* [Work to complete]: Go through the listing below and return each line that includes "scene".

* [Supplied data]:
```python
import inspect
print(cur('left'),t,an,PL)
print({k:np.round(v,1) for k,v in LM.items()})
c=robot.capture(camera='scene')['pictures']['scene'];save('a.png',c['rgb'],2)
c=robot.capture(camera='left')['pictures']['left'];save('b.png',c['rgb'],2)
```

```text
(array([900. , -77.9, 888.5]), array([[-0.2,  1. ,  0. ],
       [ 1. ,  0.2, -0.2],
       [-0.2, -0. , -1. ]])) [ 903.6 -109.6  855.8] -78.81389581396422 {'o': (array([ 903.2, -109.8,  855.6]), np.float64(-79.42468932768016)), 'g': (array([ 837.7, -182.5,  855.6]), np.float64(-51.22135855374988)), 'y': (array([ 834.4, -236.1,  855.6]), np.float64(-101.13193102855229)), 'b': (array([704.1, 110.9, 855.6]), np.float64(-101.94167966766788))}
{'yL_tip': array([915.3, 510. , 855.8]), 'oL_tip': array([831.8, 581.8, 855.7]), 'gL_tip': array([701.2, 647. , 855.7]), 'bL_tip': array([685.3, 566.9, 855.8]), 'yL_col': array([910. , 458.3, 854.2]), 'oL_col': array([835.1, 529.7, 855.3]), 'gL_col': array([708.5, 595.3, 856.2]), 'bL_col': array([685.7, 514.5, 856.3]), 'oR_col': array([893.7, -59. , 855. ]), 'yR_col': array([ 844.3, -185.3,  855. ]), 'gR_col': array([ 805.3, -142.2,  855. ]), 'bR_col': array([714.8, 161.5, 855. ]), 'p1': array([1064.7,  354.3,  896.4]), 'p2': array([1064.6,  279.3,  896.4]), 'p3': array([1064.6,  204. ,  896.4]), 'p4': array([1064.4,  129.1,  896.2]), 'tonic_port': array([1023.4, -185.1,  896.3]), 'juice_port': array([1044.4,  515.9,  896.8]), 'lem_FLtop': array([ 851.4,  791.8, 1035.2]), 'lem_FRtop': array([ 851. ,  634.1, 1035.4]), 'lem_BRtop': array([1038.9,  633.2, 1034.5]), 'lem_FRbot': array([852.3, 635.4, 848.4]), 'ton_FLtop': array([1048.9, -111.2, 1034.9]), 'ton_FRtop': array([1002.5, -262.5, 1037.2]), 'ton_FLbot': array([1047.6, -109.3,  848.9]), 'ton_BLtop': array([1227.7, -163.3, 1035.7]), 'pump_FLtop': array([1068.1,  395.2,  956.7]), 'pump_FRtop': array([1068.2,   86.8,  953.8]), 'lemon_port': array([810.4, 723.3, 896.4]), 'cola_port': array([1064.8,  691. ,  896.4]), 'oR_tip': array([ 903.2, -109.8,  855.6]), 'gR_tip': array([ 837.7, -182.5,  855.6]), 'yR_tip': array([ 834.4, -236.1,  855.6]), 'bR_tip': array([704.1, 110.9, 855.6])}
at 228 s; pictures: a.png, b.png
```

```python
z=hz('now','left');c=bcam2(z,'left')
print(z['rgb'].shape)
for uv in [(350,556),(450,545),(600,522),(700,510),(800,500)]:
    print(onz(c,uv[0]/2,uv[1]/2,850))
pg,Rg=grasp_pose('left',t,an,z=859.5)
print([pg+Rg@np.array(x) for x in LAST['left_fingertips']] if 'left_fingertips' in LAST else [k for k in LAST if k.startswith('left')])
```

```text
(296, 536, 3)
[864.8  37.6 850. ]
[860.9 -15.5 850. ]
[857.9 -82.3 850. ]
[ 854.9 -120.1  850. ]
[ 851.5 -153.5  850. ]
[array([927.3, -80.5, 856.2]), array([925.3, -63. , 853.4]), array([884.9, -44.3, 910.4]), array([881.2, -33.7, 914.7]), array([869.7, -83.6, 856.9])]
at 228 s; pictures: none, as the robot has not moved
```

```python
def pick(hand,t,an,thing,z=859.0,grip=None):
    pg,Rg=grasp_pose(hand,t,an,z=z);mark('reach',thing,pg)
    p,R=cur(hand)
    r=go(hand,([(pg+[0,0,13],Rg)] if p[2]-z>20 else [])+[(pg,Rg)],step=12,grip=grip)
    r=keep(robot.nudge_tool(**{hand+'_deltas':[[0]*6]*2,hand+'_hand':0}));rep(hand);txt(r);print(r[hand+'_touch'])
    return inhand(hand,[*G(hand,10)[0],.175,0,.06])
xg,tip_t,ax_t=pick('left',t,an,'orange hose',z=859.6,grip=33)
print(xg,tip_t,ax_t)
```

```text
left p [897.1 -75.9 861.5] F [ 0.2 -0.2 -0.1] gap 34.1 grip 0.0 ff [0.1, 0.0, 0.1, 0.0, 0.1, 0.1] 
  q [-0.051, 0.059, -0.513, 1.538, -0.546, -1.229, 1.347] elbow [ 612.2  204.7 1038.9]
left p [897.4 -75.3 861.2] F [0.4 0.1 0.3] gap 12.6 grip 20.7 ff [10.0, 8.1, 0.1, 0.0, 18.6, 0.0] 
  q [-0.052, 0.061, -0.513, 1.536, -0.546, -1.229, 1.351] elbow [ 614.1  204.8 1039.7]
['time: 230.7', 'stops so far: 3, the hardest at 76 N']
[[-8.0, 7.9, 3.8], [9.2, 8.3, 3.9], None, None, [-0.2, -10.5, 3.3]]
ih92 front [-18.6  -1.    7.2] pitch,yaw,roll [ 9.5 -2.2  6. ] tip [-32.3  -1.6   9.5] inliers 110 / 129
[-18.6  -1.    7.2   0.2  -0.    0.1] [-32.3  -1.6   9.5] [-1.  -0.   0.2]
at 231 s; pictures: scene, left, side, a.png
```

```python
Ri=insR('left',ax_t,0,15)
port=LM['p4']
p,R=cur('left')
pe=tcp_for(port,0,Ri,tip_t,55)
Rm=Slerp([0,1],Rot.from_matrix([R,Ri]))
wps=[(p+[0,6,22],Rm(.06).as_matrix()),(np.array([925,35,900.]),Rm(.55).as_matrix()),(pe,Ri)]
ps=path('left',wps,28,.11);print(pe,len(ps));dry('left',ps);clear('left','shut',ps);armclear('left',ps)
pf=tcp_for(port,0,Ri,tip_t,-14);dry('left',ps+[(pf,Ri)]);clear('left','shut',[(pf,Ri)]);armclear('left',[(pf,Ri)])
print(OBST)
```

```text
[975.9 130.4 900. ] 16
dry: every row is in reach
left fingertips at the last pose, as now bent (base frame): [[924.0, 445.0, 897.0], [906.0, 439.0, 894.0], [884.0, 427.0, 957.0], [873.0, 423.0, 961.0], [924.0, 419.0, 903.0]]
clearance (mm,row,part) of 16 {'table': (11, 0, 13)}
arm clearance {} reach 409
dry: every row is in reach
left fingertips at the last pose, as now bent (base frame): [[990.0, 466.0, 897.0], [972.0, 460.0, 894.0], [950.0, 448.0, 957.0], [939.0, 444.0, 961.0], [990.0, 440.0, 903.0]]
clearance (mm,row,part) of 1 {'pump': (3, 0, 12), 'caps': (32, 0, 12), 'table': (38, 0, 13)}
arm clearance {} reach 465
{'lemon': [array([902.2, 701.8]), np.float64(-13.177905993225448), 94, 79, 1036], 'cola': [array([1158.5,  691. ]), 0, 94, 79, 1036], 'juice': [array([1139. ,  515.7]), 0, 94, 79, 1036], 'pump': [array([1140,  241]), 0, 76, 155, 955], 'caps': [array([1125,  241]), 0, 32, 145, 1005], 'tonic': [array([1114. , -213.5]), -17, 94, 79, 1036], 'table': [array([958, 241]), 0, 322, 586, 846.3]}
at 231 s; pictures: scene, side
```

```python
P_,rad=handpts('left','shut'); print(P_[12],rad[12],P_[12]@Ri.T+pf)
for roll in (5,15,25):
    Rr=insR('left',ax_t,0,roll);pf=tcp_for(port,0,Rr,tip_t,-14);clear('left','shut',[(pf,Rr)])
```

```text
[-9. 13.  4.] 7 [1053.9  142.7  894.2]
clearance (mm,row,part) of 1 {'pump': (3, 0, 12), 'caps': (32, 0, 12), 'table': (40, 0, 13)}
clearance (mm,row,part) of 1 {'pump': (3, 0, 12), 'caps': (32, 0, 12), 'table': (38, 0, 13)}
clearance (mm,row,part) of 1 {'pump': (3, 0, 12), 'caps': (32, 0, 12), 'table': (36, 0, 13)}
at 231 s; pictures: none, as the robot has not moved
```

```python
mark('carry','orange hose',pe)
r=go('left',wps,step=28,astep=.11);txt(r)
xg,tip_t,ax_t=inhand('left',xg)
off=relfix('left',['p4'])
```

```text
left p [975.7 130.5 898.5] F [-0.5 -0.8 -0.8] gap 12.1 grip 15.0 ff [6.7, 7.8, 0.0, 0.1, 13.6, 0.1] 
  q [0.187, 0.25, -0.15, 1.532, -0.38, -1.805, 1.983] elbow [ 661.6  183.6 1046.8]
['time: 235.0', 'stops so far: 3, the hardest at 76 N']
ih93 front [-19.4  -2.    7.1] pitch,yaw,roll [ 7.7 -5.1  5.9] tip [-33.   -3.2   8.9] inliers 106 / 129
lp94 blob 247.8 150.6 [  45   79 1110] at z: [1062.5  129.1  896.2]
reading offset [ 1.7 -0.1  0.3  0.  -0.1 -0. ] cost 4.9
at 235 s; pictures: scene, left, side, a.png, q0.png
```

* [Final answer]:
c=robot.capture(camera='scene')['pictures']['scene'];save('a.png',c['rgb'],2)
at 231 s; pictures: scene, left, side, a.png
at 231 s; pictures: scene, side
at 235 s; pictures: scene, left, side, a.png, q0.png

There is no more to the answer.